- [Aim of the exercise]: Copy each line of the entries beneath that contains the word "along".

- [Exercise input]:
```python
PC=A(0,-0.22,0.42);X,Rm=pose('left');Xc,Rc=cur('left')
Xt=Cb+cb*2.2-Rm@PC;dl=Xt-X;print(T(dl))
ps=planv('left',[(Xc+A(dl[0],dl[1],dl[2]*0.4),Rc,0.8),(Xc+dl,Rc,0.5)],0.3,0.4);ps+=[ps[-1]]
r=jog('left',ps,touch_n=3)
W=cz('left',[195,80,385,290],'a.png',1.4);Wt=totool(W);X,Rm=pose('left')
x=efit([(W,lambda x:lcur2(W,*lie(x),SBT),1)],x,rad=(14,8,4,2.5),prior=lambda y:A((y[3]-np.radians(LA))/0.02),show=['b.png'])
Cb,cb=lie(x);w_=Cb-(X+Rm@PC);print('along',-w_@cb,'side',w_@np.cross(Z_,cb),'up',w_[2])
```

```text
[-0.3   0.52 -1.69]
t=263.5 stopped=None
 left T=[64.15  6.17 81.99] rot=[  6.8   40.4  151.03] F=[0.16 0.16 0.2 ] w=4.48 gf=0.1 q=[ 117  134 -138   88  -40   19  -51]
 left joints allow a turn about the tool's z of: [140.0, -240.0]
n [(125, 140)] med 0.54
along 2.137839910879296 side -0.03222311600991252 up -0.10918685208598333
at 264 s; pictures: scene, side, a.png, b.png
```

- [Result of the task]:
Cb,cb=lie(x);w_=Cb-(X+Rm@PC);print('along',-w_@cb,'side',w_@np.cross(Z_,cb),'up',w_[2])
along 2.137839910879296 side -0.03222311600991252 up -0.10918685208598333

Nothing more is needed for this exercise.